Both Darcy and Wickham Lied

“But disguise of every sort is my abhorrence.” From Darcy’s letter in Pride and Prejudice

This statement occurred after Elizabeth criticized Darcy for telling her all the reasons he shouldn’t marry her. The statement not only said Darcy hates lying, but he hates deceiving people. He certainly didn’t hide his contempt for the assembly where he “danced only once with Mrs. Hurst and once with Miss Bingley, declined being introduced to any other lady, and spent the rest of the evening in walking about the room, speaking occasionally to one of his own party.”

He learned from Elizabeth’s reaction to his behavior. When explaining to Elizabeth about his actions in helping Lydia, he said about her family, “Much as I respect them…” Darcy respects Elizabeth’s family? Darcy respected the Gardiners, but I doubt he respected the Phillips. Even Elizabeth showed no sign of respecting her mother or younger sisters. She is also aware her father is flawed. I doubt Mr. Darcy could logically be said to respect her family, even if he respected a few members of it. This partial truth was misleading at best and a lie at worst. It isn’t objectionable if he treated them with respect and never revealed his true feelings.

Darcy showed respect to his aunt, Lady Catherine de Bourgh.

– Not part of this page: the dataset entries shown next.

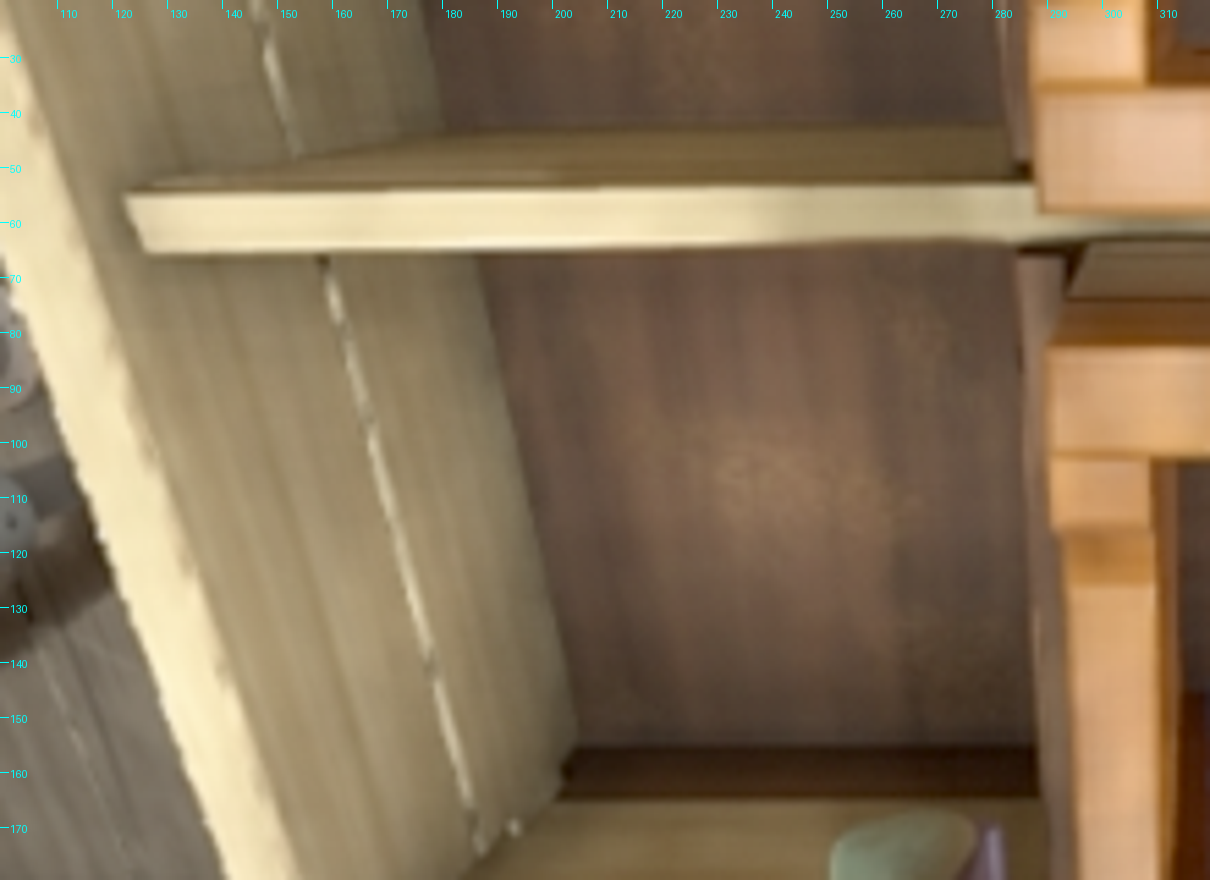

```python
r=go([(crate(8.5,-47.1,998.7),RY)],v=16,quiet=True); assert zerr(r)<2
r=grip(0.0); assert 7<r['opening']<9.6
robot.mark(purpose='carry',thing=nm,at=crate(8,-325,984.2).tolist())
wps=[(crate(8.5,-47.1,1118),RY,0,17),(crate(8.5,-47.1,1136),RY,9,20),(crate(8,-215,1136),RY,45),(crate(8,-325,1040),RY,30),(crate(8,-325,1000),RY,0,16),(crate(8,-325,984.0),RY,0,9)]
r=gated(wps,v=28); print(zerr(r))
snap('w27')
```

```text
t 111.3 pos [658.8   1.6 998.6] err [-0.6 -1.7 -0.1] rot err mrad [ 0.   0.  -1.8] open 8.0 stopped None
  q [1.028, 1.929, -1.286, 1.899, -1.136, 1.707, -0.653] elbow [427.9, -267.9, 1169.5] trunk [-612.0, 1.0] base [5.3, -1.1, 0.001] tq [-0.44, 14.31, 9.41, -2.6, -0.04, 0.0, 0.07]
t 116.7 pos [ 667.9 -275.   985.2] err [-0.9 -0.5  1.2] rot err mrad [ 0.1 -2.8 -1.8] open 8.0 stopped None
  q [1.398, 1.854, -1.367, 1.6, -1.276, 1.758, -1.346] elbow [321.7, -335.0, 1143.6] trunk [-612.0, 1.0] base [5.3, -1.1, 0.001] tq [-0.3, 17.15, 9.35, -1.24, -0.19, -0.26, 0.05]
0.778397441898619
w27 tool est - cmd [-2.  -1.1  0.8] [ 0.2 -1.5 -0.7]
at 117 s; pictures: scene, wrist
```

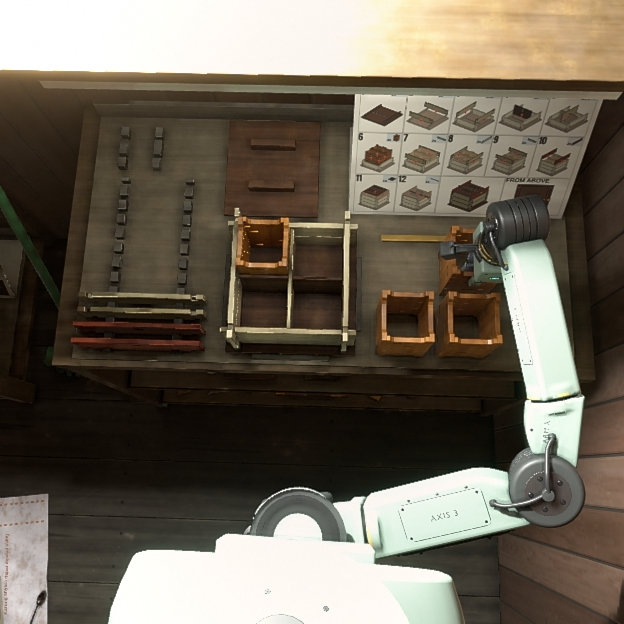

Did he really respect her? We never enter his mind on the subject, but he was too intelligent not to see her flaws. So, disguise is acceptable when dealing with an older, related woman of higher rank? It is also acceptable when hiding secrets about his sister. He was not very happy with himself for concealing Jane’s presence in London from Mr. Bingley, but he did it to benefit Bingley.

Darcy cannot be absolved of lying. but his lies were either the polite, social lies that almost everyone tells or for the good of someone he cared about.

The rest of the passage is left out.